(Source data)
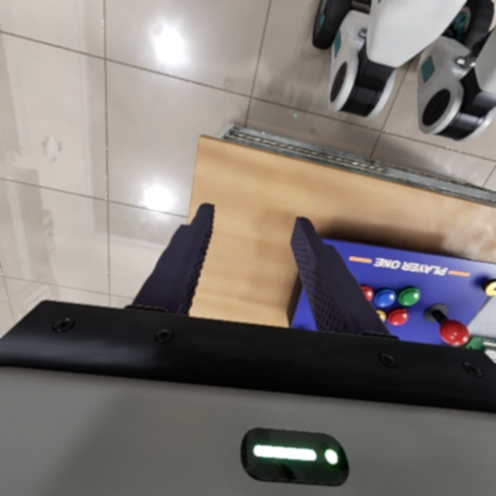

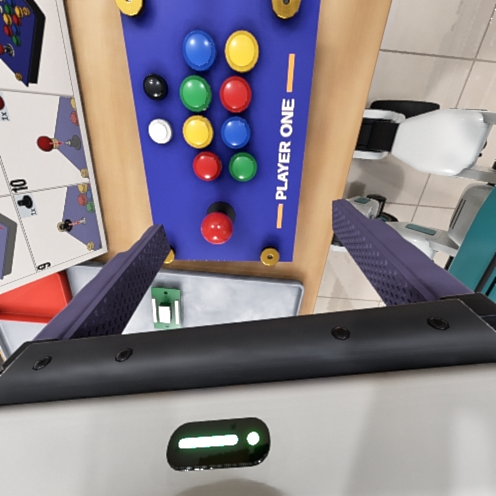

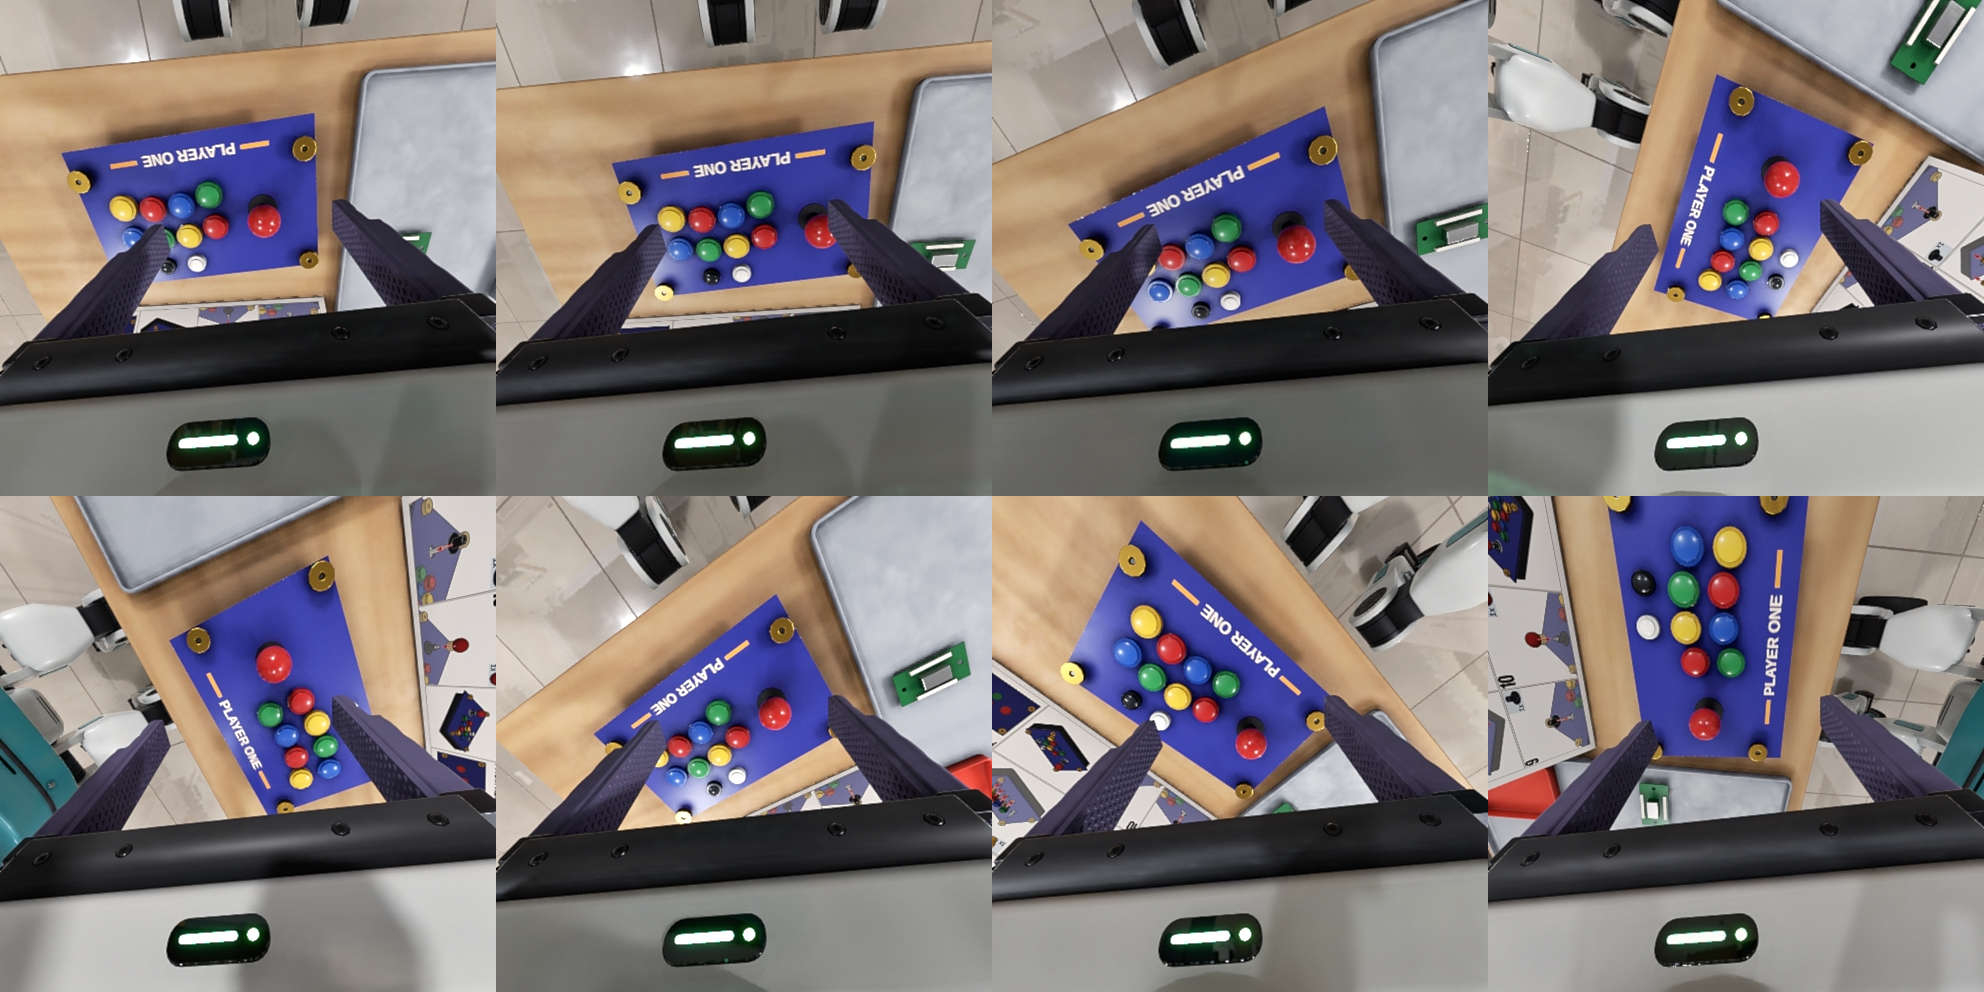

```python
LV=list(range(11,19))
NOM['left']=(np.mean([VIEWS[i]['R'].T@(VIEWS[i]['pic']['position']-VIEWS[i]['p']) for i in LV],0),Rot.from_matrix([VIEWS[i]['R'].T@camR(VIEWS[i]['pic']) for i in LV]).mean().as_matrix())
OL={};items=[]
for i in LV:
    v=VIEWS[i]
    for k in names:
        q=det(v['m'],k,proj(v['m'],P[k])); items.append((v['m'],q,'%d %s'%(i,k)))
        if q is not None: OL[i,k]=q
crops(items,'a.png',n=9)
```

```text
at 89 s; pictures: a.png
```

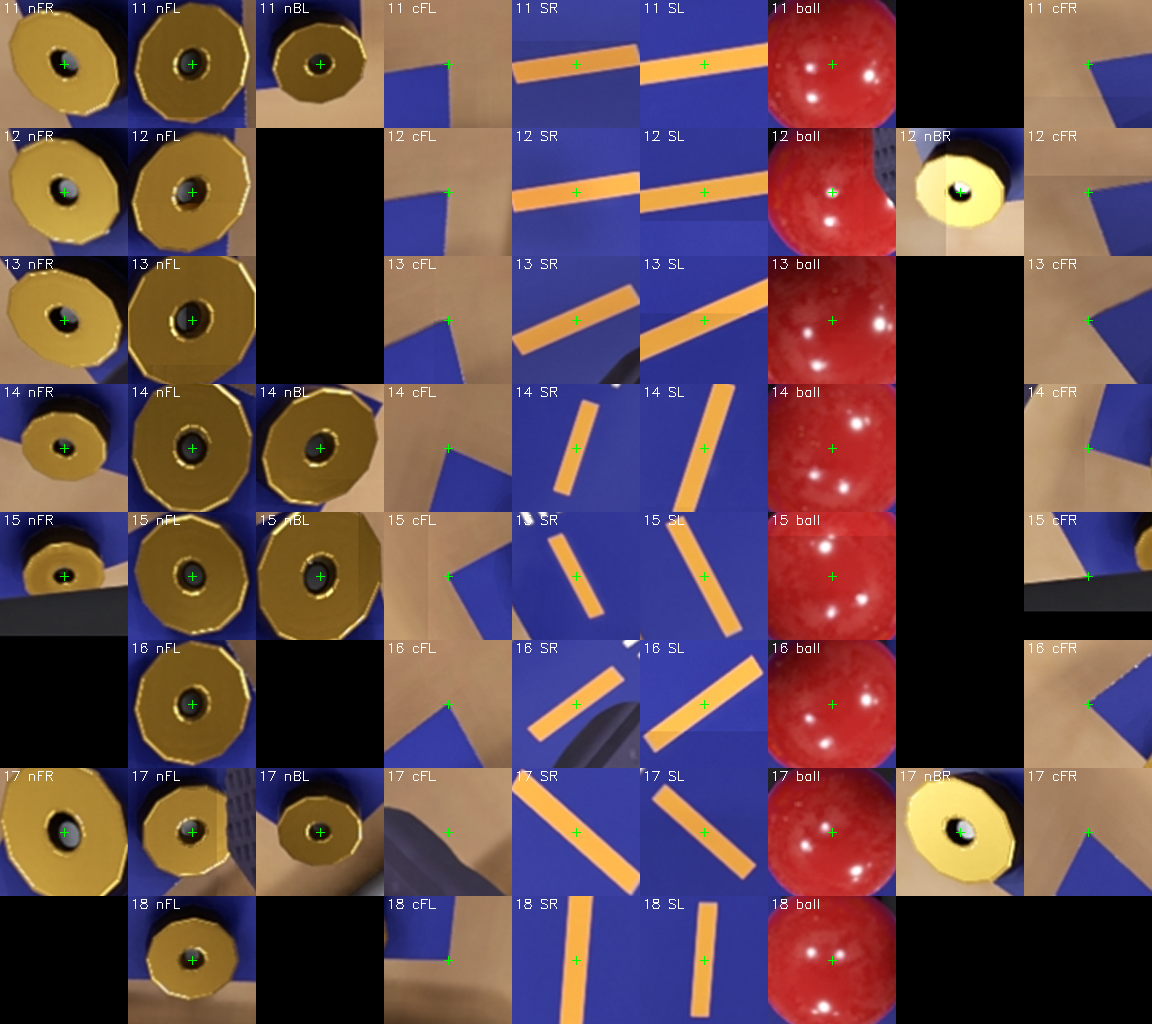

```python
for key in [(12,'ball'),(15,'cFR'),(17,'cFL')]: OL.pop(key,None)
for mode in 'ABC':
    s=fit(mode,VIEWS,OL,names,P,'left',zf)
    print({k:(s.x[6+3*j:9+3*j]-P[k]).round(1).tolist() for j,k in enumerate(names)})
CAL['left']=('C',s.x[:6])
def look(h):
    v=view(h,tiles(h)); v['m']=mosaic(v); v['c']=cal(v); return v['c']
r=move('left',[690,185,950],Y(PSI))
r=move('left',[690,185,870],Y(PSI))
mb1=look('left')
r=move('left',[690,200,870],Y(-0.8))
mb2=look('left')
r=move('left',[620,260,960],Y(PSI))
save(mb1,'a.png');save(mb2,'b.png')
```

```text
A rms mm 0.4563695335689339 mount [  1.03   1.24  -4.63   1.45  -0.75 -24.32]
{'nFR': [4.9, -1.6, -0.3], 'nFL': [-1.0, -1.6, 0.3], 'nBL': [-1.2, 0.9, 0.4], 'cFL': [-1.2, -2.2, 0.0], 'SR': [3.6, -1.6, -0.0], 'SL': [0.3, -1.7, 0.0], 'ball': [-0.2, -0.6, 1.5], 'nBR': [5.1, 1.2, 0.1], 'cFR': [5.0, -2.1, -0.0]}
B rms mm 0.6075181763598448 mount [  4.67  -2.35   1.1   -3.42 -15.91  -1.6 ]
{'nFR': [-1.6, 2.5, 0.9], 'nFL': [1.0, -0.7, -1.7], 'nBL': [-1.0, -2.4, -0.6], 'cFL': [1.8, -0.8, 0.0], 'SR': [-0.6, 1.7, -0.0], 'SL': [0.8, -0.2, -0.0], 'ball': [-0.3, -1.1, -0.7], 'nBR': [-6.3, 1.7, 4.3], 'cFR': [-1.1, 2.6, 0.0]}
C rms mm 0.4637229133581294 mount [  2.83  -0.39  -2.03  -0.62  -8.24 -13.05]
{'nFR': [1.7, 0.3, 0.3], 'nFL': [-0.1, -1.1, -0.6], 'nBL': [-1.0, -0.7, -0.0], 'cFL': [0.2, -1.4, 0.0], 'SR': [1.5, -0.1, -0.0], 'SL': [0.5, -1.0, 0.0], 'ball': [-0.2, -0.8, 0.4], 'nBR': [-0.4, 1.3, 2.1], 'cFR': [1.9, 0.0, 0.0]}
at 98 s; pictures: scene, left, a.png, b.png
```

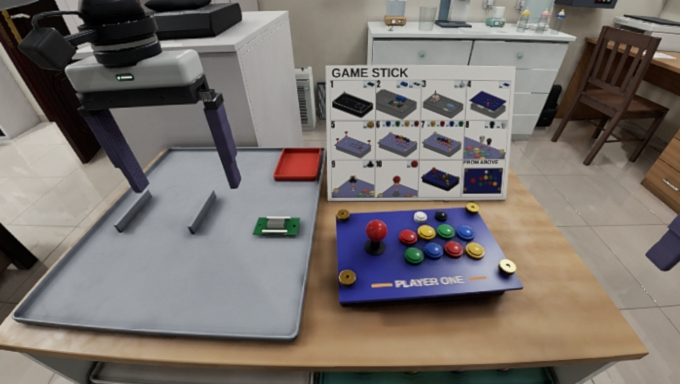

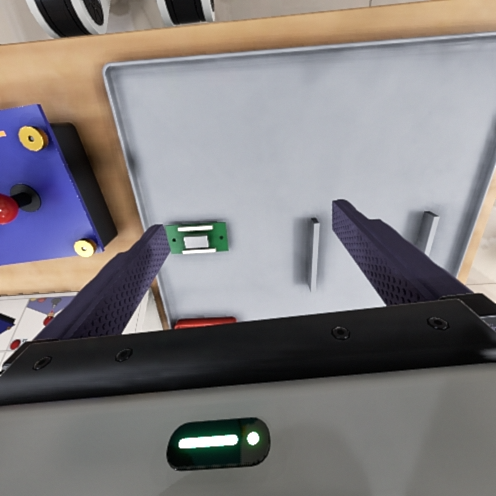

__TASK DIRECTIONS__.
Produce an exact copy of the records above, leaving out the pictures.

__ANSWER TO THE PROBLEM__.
```python
LV=list(range(11,19))
NOM['left']=(np.mean([VIEWS[i]['R'].T@(VIEWS[i]['pic']['position']-VIEWS[i]['p']) for i in LV],0),Rot.from_matrix([VIEWS[i]['R'].T@camR(VIEWS[i]['pic']) for i in LV]).mean().as_matrix())
OL={};items=[]
for i in LV:
    v=VIEWS[i]
    for k in names:
        q=det(v['m'],k,proj(v['m'],P[k])); items.append((v['m'],q,'%d %s'%(i,k)))
        if q is not None: OL[i,k]=q
crops(items,'a.png',n=9)
```

```text
at 89 s; pictures: a.png
```


```python
for key in [(12,'ball'),(15,'cFR'),(17,'cFL')]: OL.pop(key,None)
for mode in 'ABC':
    s=fit(mode,VIEWS,OL,names,P,'left',zf)
    print({k:(s.x[6+3*j:9+3*j]-P[k]).round(1).tolist() for j,k in enumerate(names)})
CAL['left']=('C',s.x[:6])
def look(h):
    v=view(h,tiles(h)); v['m']=mosaic(v); v['c']=cal(v); return v['c']
r=move('left',[690,185,950],Y(PSI))
r=move('left',[690,185,870],Y(PSI))
mb1=look('left')
r=move('left',[690,200,870],Y(-0.8))
mb2=look('left')
r=move('left',[620,260,960],Y(PSI))
save(mb1,'a.png');save(mb2,'b.png')
```

```text
A rms mm 0.4563695335689339 mount [  1.03   1.24  -4.63   1.45  -0.75 -24.32]
{'nFR': [4.9, -1.6, -0.3], 'nFL': [-1.0, -1.6, 0.3], 'nBL': [-1.2, 0.9, 0.4], 'cFL': [-1.2, -2.2, 0.0], 'SR': [3.6, -1.6, -0.0], 'SL': [0.3, -1.7, 0.0], 'ball': [-0.2, -0.6, 1.5], 'nBR': [5.1, 1.2, 0.1], 'cFR': [5.0, -2.1, -0.0]}
B rms mm 0.6075181763598448 mount [  4.67  -2.35   1.1   -3.42 -15.91  -1.6 ]
{'nFR': [-1.6, 2.5, 0.9], 'nFL': [1.0, -0.7, -1.7], 'nBL': [-1.0, -2.4, -0.6], 'cFL': [1.8, -0.8, 0.0], 'SR': [-0.6, 1.7, -0.0], 'SL': [0.8, -0.2, -0.0], 'ball': [-0.3, -1.1, -0.7], 'nBR': [-6.3, 1.7, 4.3], 'cFR': [-1.1, 2.6, 0.0]}
C rms mm 0.4637229133581294 mount [  2.83  -0.39  -2.03  -0.62  -8.24 -13.05]
{'nFR': [1.7, 0.3, 0.3], 'nFL': [-0.1, -1.1, -0.6], 'nBL': [-1.0, -0.7, -0.0], 'cFL': [0.2, -1.4, 0.0], 'SR': [1.5, -0.1, -0.0], 'SL': [0.5, -1.0, 0.0], 'ball': [-0.2, -0.8, 0.4], 'nBR': [-0.4, 1.3, 2.1], 'cFR': [1.9, 0.0, 0.0]}
at 98 s; pictures: scene, left, a.png, b.png
```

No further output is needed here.